You have to use an intermediary table.
Is many to may relationship possible in LINQ?
Hi Damien,
You mentioned queries returning objects that do not match the query. It’s a shame that MS haven’t taken advantage of LINQ to solve this (or at least, partially solve it). They should be able to run the criteria again in memory (after the SQL) to strip out the non-matching objects. I tried to describe this here http://dotnet.agilekiwi.com/blog/index.html (under the heading “option 4″), but unfortunately the post got a little too wordy! :-)
There are certainly some considerations to be made with the DataContext especially relating to how entities are cached and changes not saved back until the commit is processed.
I’m afraid I don’t have any more specific information right now — I hope Microsoft’s PAG will produce a best-practices document on using LINQ to SQL in web environments.
? use type datasets right now as a dataaccess layer representing my business entities and DlinQ seems really sexy with the partial class approach.
But the thing is what about the deployment problems it can cause?everything is getting coupled with the datacontext object, will that bring more problem than the solution in a transactionless(transaction free) web enviroment?
LINQ to SQL does actual use version numbers. Each entity can either use a version number or some or all of its fields to do the optimistic concurrency check. If a version number exists in the database, LINQ to SQL will use only that field. Otherwise you can specify in the mapping which fields are used. The designer and SQLMetal both ‘guess’ at these for you. They will choose to not use CLOB and BLOB fields for optimistic concurrency.
Sorry about the CRs, I have to write my comments in a separate text editor because the live comment preview slows to a crawl beyond a few lines :/
“By default LINQ to SQL creates UPDATE statements that include every field as it was when read in the WHERE clause and not just the primary key as you might expect.
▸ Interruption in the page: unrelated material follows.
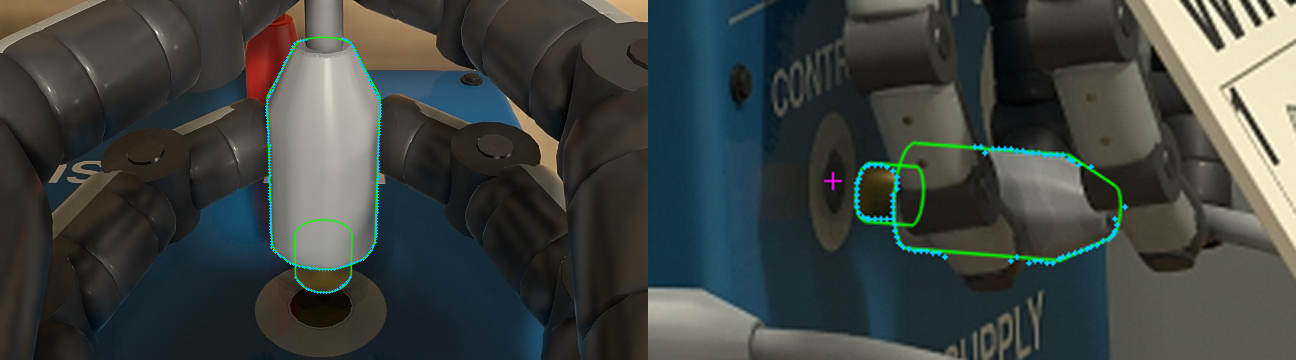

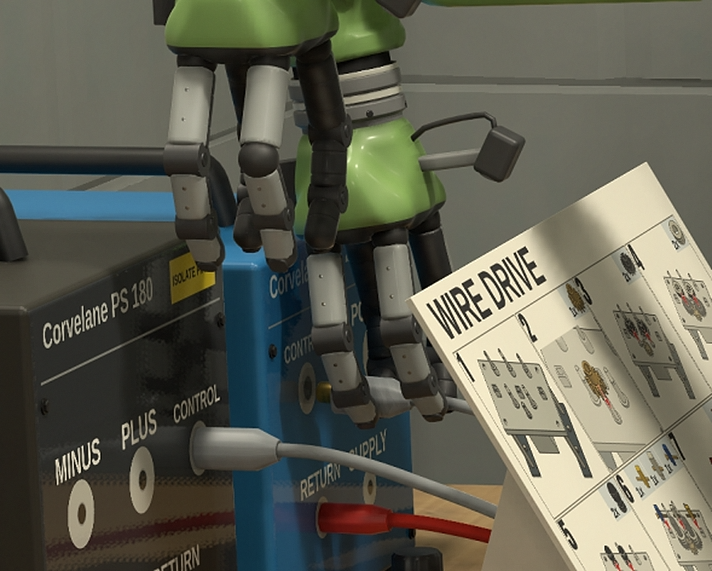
The upshot is that if the record has changed since it was loaded it will not find it.”
An interesting approach to optimistic locking — most people use version number fields or some derivative. There’s a problem with their approach to this — CLOB and BLOB columns and partitioning. You can’t use this technique on tables with large object columns, and any vertical partitioning will make this approach very inefficient. The latter is perhaps less common but BLOBs certainly aren’t.
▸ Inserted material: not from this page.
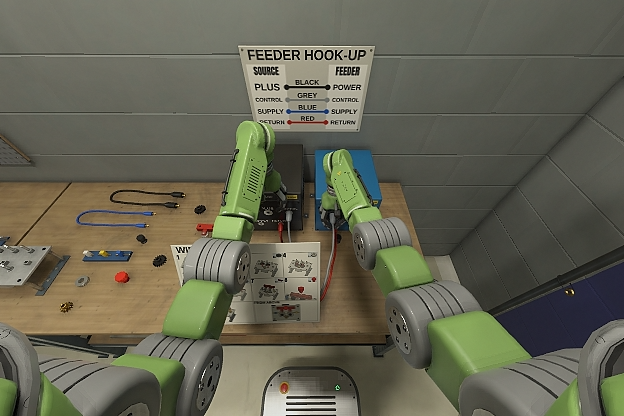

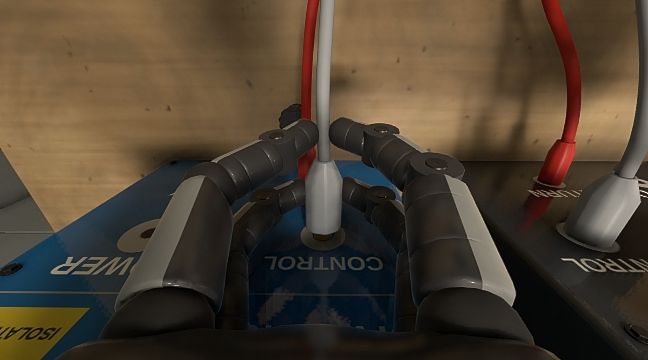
Maybe they just ignore BLOB columns and expect you to put an always-updated field in there (like a timestamp or version number) — although that kind of defeats the object since you might as well just use that one field in that case.
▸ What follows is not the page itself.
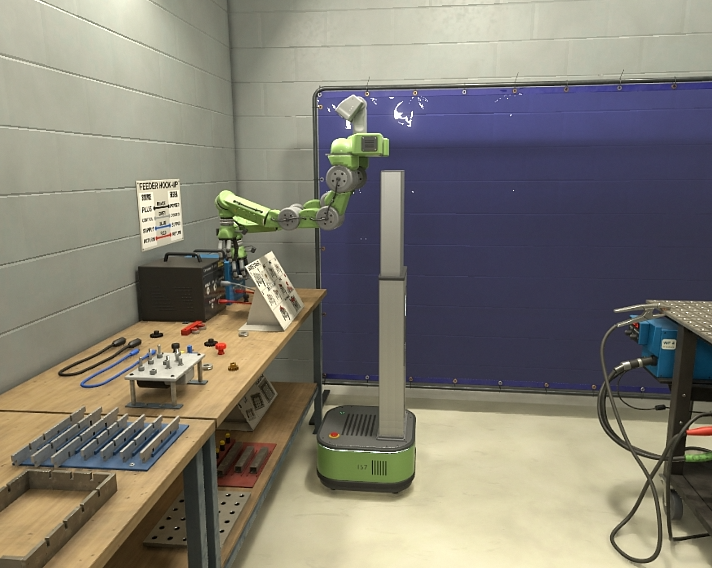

One thing that often irritates me about MS frameworks is that they a) reinvent
the wheel, b) always seem to be in beta, unfinished, or about to be replaced
with a new interface-breaking version. If you want to make something stable you
want something that’s been around in the real world for a while and had the
kinks ironed out already. LINQ looks nice in theory but I’m willing to bet it
will have plenty of problems in the short term. I suspect their inability to stick to one framework / interface is to do with their background as a product company that constantly needs to push out something new and buzzwordy for people to buy. J2EE might have become less sexy these days, but at least it has solutions for things like this which have been used and proven over many years, without being end-of-lined all the time to make way for the next sexy acronym. Stablility isn’t sexy, but I know which I prefer when it comes to writing production code.